Самая лучшая лошадь была у Феликса. Он все время выезжал вперед на разведку. Однажды ему удалось уберечь свой отряд от встречи с испанскими всадниками под командой римлянина. Он подал своим знак, и отряд ушел и скрывался в пихтовой роще, пока не миновала опасность.
На пятый день они достигли побережья. Усталые люди стояли на высоком, голом гребне горы и глядели вниз, на Тарентинский залив, сверкавший в лучах солнца, а свежий ветерок, насыщенный запахом моря, овевал их лица прохладой. Какой-то пастух сказал им, что на расстоянии всего нескольких миль находится Сирисская гавань. И они двинулись в этом направлении по береговой дороге.
Примерно через час они добрались до предместий города. Расположив свой отряд у городских ворот, Феликс в сопровождении мальчиков и охраны из специально подобранных людей въехал в город и потребовал, чтобы его проводили к главному представителю городских властей. Приближающийся отряд сразу заметили со стен города, где уже собралась толпа зевак: весть о поражении восставших придала мужества рабовладельцам всех южных городов.
Увидев отряд, который они приняли за утомленных переходом легионеров, конвоирующий взятых в плен рабов, горожане высыпали из ворот поглазеть на пленников и осыпать их оскорблениями. Им хотелось плевать на захваченных и бросать в них камнями, но они боялись попасть в воинов, одетых в форму римских легионеров. Так им и пришлось удовольствоваться ругательствами и оскорблениями.

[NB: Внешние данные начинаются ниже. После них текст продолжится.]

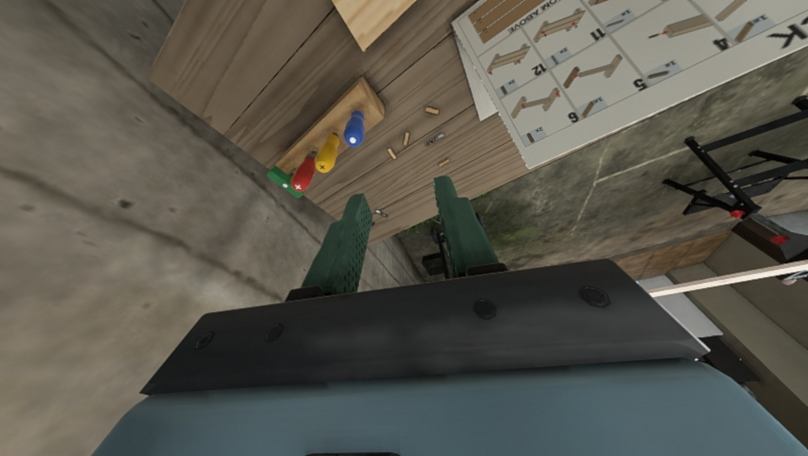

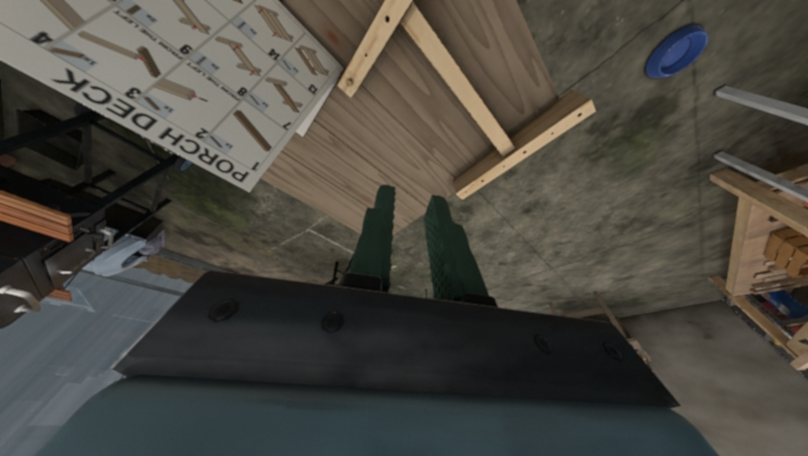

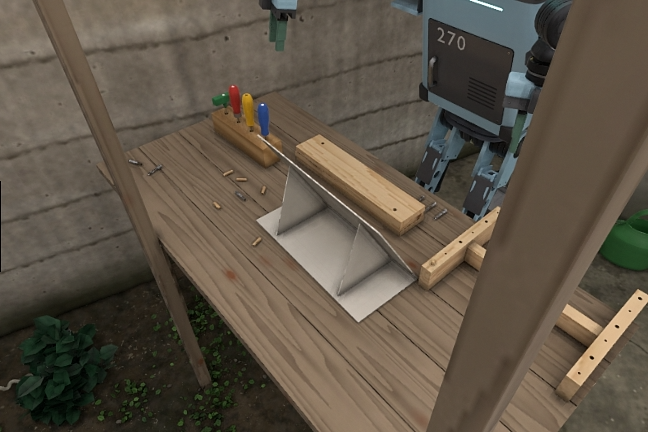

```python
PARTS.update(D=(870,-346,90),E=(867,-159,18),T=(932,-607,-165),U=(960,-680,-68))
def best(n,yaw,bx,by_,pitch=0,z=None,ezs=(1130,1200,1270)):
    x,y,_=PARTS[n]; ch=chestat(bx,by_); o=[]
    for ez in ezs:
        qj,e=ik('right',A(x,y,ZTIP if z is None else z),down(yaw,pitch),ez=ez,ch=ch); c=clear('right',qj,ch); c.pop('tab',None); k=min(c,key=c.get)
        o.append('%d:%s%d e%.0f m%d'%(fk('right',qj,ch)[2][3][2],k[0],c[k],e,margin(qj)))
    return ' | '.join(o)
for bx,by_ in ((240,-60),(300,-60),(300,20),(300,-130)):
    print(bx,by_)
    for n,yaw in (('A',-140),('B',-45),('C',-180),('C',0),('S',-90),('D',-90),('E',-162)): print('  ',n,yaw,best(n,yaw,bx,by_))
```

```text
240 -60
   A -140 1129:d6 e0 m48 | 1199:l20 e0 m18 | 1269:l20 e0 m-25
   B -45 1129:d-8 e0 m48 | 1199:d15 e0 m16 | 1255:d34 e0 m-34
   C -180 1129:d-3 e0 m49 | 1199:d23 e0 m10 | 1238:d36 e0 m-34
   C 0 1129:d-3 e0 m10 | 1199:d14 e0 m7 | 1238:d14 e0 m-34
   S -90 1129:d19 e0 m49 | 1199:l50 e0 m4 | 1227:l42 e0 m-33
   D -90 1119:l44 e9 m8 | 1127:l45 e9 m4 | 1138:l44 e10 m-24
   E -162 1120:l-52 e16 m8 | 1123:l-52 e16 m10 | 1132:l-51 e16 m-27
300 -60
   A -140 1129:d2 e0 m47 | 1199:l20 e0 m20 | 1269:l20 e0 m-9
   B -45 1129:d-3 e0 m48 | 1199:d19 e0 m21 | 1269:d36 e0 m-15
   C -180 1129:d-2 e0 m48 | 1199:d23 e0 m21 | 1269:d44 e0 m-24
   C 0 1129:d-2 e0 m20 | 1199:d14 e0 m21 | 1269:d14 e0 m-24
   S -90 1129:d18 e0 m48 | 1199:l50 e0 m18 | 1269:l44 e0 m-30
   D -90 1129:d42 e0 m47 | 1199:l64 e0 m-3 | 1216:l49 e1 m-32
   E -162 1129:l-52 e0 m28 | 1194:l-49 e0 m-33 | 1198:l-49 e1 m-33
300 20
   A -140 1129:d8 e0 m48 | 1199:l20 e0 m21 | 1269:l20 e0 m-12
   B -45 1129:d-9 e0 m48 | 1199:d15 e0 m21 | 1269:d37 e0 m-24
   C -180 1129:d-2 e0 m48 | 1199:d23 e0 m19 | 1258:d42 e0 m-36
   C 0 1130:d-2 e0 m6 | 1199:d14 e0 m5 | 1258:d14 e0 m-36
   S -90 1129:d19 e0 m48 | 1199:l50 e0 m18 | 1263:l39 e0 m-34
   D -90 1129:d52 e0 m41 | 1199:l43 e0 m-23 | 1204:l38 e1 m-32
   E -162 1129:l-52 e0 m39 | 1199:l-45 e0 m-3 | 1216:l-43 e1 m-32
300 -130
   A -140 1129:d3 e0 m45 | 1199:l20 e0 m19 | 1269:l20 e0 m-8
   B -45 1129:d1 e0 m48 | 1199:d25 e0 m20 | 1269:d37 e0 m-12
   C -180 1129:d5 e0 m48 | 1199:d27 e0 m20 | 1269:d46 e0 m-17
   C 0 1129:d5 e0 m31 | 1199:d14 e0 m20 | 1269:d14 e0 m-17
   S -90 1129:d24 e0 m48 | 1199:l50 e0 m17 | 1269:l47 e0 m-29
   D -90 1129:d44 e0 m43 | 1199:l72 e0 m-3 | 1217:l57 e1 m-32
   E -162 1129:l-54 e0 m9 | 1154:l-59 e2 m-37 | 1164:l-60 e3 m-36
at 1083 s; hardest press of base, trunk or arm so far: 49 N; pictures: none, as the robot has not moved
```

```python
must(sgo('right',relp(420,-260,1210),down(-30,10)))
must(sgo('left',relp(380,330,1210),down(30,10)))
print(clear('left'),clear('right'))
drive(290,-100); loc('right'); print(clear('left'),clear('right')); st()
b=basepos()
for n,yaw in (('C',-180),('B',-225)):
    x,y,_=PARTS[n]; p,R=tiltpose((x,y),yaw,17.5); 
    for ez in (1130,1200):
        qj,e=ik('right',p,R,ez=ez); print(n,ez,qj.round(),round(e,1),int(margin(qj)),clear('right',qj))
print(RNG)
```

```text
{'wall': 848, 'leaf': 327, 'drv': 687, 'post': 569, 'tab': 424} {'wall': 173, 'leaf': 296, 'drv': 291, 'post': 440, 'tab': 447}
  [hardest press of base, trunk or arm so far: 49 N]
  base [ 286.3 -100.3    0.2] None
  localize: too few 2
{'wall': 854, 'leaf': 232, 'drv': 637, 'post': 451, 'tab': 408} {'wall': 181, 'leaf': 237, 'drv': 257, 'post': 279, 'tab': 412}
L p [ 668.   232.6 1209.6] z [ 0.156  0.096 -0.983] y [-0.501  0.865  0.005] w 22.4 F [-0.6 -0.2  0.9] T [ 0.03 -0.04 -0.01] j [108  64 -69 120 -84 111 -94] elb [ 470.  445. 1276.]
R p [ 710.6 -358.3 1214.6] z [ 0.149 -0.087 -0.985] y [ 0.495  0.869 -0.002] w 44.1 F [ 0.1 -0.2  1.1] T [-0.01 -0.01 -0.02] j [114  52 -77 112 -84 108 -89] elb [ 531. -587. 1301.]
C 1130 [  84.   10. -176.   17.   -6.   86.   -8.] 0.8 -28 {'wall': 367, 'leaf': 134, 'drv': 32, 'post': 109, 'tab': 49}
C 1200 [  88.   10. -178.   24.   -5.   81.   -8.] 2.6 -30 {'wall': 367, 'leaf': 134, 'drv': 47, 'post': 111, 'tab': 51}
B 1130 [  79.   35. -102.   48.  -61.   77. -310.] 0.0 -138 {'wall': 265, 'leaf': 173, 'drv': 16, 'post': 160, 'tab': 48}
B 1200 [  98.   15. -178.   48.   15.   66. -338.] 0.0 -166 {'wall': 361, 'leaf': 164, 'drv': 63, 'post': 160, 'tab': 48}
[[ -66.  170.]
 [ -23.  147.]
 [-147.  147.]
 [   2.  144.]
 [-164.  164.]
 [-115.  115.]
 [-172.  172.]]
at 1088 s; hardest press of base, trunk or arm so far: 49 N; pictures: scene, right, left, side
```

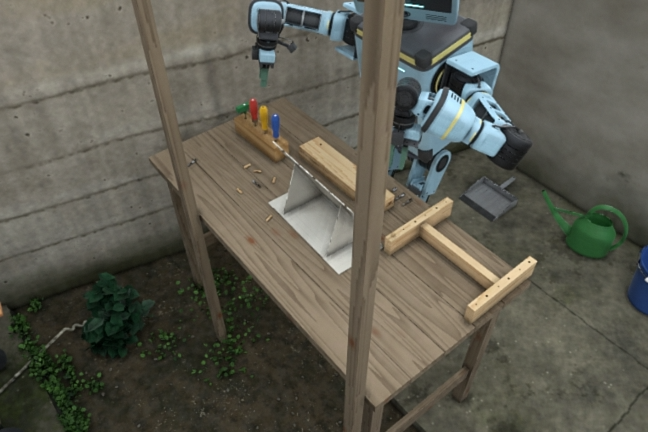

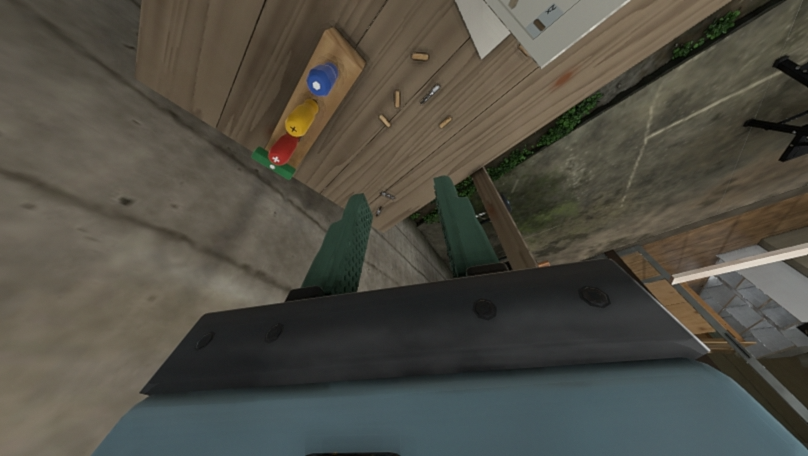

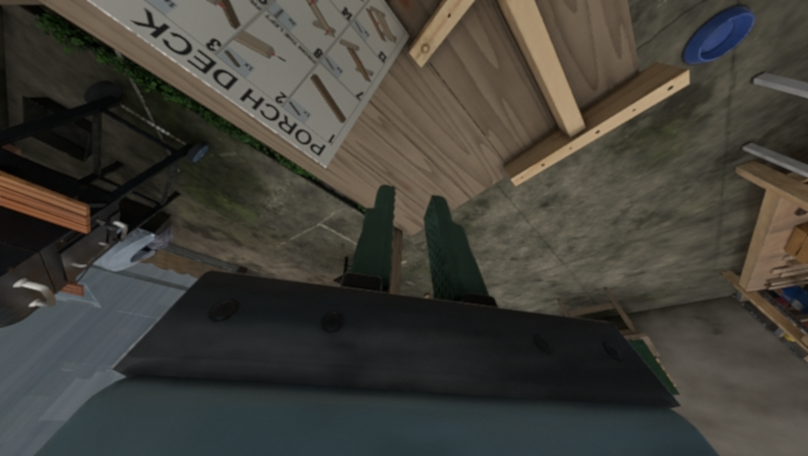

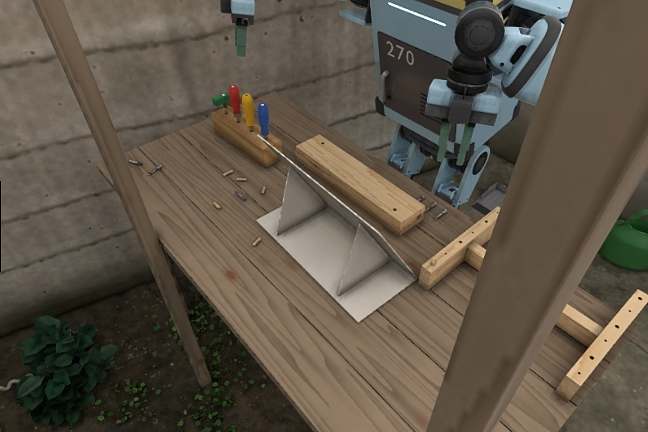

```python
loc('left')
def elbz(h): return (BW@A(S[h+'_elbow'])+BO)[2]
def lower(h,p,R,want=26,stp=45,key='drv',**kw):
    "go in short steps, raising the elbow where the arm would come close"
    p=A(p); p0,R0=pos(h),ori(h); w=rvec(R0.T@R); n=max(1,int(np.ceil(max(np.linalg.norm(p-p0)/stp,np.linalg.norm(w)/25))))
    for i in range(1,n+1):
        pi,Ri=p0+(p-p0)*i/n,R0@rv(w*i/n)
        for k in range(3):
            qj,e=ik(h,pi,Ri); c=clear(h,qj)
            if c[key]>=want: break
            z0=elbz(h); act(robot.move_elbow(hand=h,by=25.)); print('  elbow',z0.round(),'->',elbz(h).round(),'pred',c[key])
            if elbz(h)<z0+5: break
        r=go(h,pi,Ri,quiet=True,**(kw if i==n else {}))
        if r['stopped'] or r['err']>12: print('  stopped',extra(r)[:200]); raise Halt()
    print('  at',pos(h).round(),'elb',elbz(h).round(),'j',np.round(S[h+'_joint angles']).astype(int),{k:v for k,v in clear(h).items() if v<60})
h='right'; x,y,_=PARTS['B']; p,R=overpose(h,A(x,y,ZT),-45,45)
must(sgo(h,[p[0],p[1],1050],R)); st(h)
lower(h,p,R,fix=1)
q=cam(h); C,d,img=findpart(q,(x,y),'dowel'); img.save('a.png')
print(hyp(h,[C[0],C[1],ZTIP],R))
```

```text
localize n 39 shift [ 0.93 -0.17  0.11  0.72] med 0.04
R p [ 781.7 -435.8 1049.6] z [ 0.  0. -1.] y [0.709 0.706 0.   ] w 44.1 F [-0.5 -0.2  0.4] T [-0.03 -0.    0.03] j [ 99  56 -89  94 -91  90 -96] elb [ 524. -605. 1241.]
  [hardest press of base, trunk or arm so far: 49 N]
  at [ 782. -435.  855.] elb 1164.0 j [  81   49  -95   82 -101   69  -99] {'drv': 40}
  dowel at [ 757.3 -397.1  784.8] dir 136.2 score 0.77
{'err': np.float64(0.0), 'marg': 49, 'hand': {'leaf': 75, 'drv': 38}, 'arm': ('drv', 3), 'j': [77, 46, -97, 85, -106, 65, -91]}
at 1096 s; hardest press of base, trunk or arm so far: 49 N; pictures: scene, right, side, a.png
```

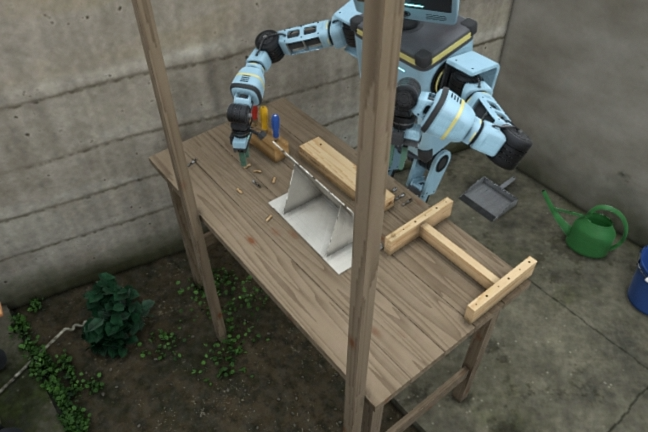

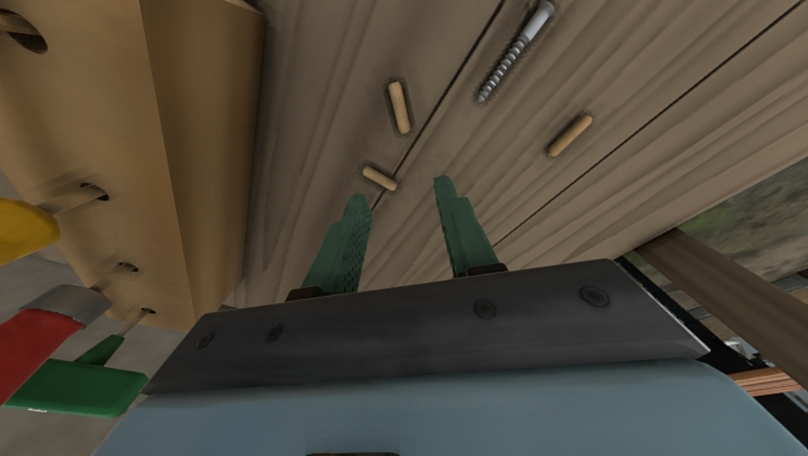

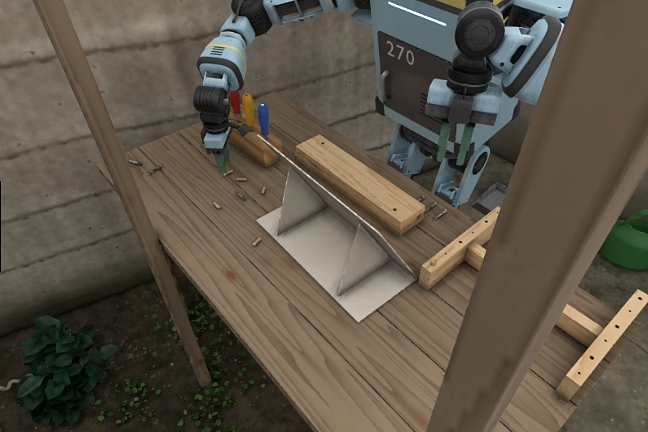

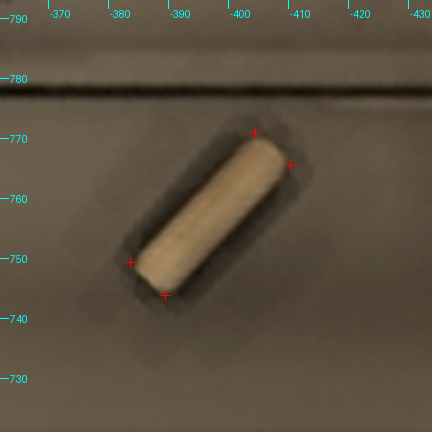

Сирис славился своей статуей богини Афины. Однажды, несколько столетий тому назад, когда напавшие на город греки захватили его у первых колонистов, некоторые из осажденных бросились в храм, к ногам статуи, молить богиню о спасении. Победители начали оттаскивать их прочь, и тогда (так гласило предание) богиня закрыла свои каменные очи от ужаса и гнева перед совершающимся святотатством, а преступники в страхе бежали.
И теперь жители города, чувствуя, что опасность, грозившая им от восставших рабов, миновала, славили свою богиню.
– Это она спасла нас от грабителей и убийц.
– Посмотрите-ка на их зверские рожи. Счастье, что у нас такие храбрые солдаты, которые их разгромили.
– Мятежники все равно не завладели бы Сирисом.
Горожане приносили мнимым солдатам вино и пироги, и рабы, изображавшие пленников, очень завидовали счастливцам. Феликс же пробрался сквозь гущу толпы и потребовал, чтобы его провели туда, где заседает совет города.